Time frame as well as size are what separate these projects from other design efforts: time frame because extended design and construction schedules require a vastly different approach than does a project that will be designed and built in year or two, and size because a 5,000,000- to 10,000,000-sq-ft project includes many spaces to design and numerous designers to accomplish it. The size and time frame factors can be further categorized into financial challenges—whether for the design firm or the project itself—and difficulties related strictly to the design process. Naturally, there will be significant overlap between, well, all of it.
All projects undergo revisions, most due to budgetary matters, some due to changes in design direction or project scope. Changes late in the design process are the costliest to the design team, as they represent more potentially wasted staff hours. When you’re dealing with a schedule that lasts for multiple years, the opportunities for late changes due to project scope increase dramatically for two main reasons: experiences and opinions. Regarding experiences, megaproject clients tend to be extremely wealthy individuals, and wealthy individuals have a propensity to travel. These clients are constantly visiting new places, staying in the trendiest hotels, eating in the freshest restaurants, and seeing the latest attractions. When they return from their travels and their attention returns to the project you’re working on, they ask, “Do we have one of those?” and “How are we positioned to compete with that?” These questions are valid and must be treated as such.

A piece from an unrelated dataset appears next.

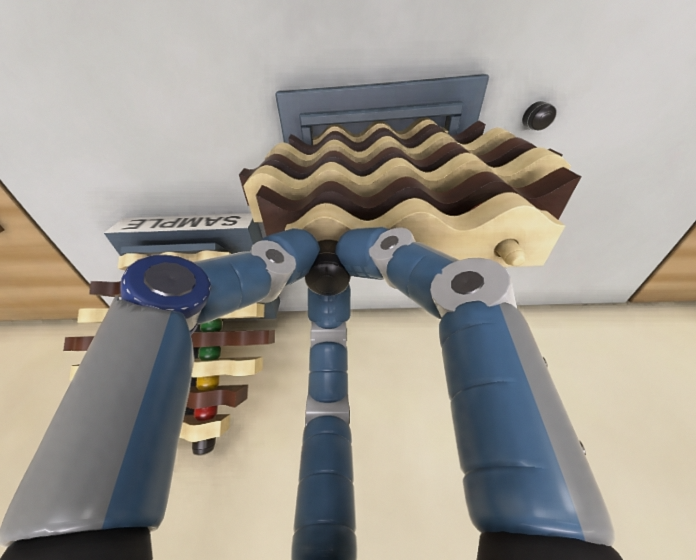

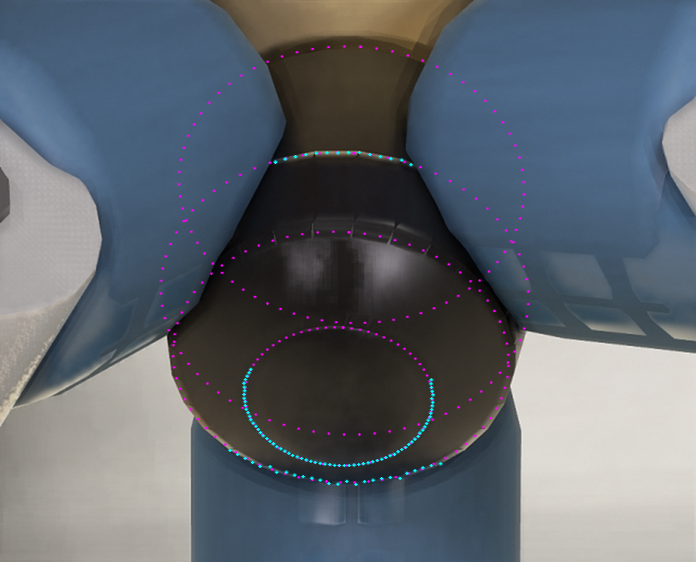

The opinion changes stem from the fact that a megaproject, like an integrated resort, will include as many as 40 to 50 power spaces: restaurants, retail, lobbies, pools, spas, rooms, and suites, among other spaces. To make the project manageable, these spaces will not all be designed simultaneously, and stretching out the process increases the risk of late-stage redesign. Additionally, such projects will ultimately employ hundreds of operational staff, who the owner will not hire until relatively late in the construction timeline, including surveillance, pit bosses, and hotel managers. You may have a celebrity chef who will be laser-focused on the design of his or her restaurant and the layout of the kitchen, but that will be the exception, not the rule. Much later in the process, all the operational staff for the individual venues will be hired. That staff will be responsible for the successful and profitable functioning of those venues and will have requests and requirements related to that functionality. Smaller projects experience this as well, but the problem is compounded when dealing with dozens of venues at once.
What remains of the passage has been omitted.